Minggu, 27 September 2015

Berbagai Perbedaan Dilematis

Berbagai Perbedaan Dilematis

Sawitri Supardi Sadarjoen ;  Penulis Kolom “Konsultasi Psikologi” Kompas Minggu
                                                     KOMPAS, 27 September 2015

                                                                                                                                                           
                                                                                                                                                           

Dalam perjalanan ke kantor, dari radio mobil saya mendengar wawancara seorang pejabat (K, 38 tahun) yang bicara dengan santun, jelas, dan sistematis. Yang bersangkutan memang dikenal sebagai pejabat yang cerdas, pekerja keras dan santun dalam berkomunikasi, serta banyak melontarkan senyum.


Hal yang kemudian terpikir oleh saya adalah sebagai berikut:

Saya berkata pada diri sendiri, pasti beliau seseorang yang sangat diberkati Tuhan dan memiliki berbagai karakter yang berkualitas baik di samping tentu saja ada sisi fungsi pribadi yang buruk. Mengapa? Karena, tidak satu pun manusia di dunia ini yang benar-benar sempurna. Dan tak ada satu pun manusia yang buruk perangainya tidak memiliki sisi baik.

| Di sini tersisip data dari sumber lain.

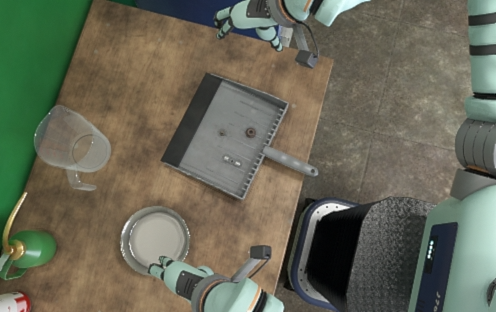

K memang dikenal sebagai sosok yang murah senyum dan ekspresi wajah yang hampir selalu ceria. K agaknya adalah seseorang yang juga mudah mendapat teman serta memperlakukan teman dengan baik dan tulus. Saya membayangkan juga bahwa saat K masih kecil pastilah dia anak yang lucu dan pastinya cepat menyesuaikan diri dengan lingkungan baru. Reaksi sosial dapat K lakukan dengan baik, misalnya saat dikenalkan orangtua pada temannya, pastinya K percaya diri dan tanpa malu-malu menjawab pertanyaan mereka.

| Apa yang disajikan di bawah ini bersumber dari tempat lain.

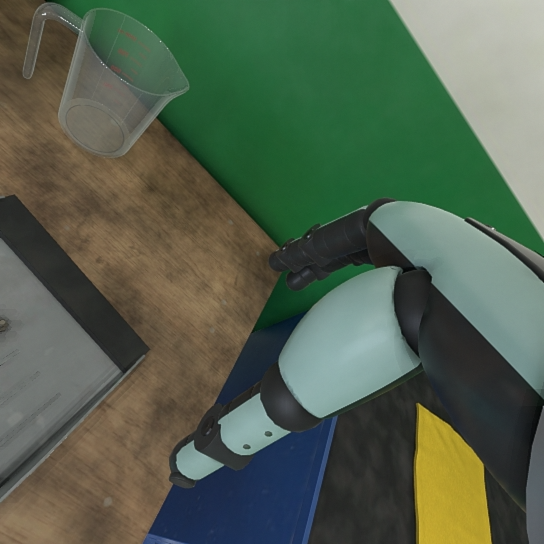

Dari wawancara yang dilakukan wartawan radio, K juga mengungkap bahwa K memperlakukan kawan-kawannya dengan cara yang ramah dan banyak senyum, apakah temannya itu orang asing, karena K disekolahkan di sekolah internasional di Jakarta.

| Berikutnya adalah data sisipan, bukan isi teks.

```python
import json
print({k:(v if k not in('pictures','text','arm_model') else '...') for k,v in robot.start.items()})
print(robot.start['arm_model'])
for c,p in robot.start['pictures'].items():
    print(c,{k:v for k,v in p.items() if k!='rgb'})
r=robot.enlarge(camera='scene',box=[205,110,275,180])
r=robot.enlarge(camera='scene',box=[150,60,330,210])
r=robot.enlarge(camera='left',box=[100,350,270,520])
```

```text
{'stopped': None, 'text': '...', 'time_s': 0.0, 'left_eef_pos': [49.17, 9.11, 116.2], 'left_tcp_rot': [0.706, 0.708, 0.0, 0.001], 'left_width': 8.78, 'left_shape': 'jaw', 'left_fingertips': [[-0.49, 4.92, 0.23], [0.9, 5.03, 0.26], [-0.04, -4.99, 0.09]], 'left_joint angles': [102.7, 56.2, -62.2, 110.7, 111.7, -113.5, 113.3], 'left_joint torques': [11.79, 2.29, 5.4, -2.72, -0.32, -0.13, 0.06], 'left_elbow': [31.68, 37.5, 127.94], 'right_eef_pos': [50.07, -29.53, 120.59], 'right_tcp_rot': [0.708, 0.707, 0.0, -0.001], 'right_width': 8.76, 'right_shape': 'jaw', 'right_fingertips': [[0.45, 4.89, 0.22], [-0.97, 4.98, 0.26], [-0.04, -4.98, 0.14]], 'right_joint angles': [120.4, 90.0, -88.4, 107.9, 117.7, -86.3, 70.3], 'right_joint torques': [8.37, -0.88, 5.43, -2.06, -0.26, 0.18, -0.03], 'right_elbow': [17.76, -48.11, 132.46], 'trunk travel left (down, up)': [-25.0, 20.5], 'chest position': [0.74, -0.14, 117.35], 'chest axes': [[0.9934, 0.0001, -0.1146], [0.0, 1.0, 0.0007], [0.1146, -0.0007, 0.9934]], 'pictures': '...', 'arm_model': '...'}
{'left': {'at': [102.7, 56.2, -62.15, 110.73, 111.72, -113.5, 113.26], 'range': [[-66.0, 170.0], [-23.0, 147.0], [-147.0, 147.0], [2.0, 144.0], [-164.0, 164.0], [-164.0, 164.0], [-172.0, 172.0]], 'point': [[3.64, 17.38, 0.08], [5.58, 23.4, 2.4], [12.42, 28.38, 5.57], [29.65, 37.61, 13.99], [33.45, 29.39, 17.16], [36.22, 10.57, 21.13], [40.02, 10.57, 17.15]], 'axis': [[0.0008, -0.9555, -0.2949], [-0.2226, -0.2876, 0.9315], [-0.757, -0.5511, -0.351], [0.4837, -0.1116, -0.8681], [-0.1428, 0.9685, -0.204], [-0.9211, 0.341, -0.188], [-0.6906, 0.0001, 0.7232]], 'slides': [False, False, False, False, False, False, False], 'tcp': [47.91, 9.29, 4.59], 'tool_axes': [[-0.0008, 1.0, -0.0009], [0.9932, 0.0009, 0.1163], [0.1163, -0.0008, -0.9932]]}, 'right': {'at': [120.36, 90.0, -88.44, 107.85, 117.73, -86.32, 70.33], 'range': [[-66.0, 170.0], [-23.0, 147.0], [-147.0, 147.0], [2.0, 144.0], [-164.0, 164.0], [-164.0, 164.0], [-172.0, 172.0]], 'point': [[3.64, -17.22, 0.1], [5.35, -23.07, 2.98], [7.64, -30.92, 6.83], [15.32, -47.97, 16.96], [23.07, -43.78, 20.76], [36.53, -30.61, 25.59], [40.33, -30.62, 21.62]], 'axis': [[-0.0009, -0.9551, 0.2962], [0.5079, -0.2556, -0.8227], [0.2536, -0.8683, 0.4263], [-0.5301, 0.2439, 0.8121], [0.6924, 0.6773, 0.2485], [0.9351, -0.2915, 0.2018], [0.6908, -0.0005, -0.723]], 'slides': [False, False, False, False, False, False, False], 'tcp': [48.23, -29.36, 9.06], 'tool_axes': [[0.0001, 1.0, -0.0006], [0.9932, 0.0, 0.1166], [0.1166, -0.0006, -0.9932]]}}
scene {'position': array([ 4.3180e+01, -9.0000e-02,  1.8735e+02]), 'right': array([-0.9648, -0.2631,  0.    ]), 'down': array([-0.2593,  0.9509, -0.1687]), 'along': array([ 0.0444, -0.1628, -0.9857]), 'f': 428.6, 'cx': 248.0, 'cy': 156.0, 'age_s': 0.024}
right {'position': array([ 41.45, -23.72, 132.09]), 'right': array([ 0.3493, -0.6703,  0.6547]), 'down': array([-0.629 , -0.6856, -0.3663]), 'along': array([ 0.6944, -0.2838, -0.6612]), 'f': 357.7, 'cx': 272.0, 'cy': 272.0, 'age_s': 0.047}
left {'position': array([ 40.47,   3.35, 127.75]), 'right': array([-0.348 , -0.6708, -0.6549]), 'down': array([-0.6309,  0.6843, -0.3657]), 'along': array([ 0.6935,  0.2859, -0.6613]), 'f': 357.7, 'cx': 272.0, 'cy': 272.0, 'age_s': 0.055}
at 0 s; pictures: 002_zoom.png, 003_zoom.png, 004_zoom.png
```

Namun, dalam perjalanan pertumbuhan kepribadian dan fisiknya, K selanjutnya bercerita bahwa terjadi satu pengalaman buruk yang tidak diduganya. Setiap orang pasti juga pernah mengalami sesuatu yang tidak bisa dielakkan, tanpa perkecualian.

Kawan-kawan lain ras di sekolahnya pada suatu saat terlibat perkelahian, dan mereka saling mengejek perbedaan warna kulit. Hal ini berpengaruh pada kesatuan penghayatan kebersamaan yang sebenarnya sudah ditanamkan di sekolah internasional tersebut. Walaupun perkelahian tersebut dapat dilerai, kejadian itu melukai perasaan K dan membuat dia menyadari bahwa warna kulitnya berbeda dengan kawan lainnya.

Nah, dari cerita itu saya semakin menyimak bahwa manusia tidak memiliki kecenderungan untuk bisa mengatasi perasaan perbedaan dengan sesama. Walaupun tidak sampai mengakibatkan kebencian yang amat sangat, terkadang kita membesar-besarkan perbedaan yang ada dan bukannya berusaha meminimalkan perbedaan tersebut.

Yang patut kita perhatikan, dalam sejarah bangsa, keluarga, suku bangsa, pasangan perkawinan selalu akan mengalami kesulitan untuk mendiskusikan perbedaan-perbedaan masing-masing, dengan cara yang matang dan penuh pertimbangan.

Membangun kesamaan

Tentu saja, ada sesuatu yang harus kita diskusikan dalam upaya merangkul orang-orang yang memiliki cara pandang yang sama, karena sangat mudah untuk mengungkapkan pendapat pada orang-orang yang setuju dengan cara pandang kita ataupun sebaliknya.

Meski demikian, perbedaan, walaupun hanya sedikit, akan bisa menyebabkan gejolak di antara keduanya. Namun, suka atau tidak suka, perbedaan-perbedaan tersebut tak dapat dielakkan dalam menjalin relasi dengan orang lain. Bahkan, sebenarnya kita harus bersyukur untuk kondisi tersebut. Bayangkan, betapa membosankannya jika kita berada dalam iklim relasi sosial yang terus-menerus sama bukan?

Jadi pada dasarnya perbedaan-perbedaan yang kita hayati tentang orang lain tidak harus membuat kita memendam kebencian ataupun merasa terancam dan khawatir. Perbedaan justru akan memperkaya pengalaman emosional kita serta membuat kita menjadi lebih hidup.

Sesungguhnya, perbedaan merupakan jalan untuk belajar. Seandainya dalam relasi intim kita hanya terdiri atas orang-orang yang identik dengan diri kita, perkembangan personal kita pun akan terhenti selamanya.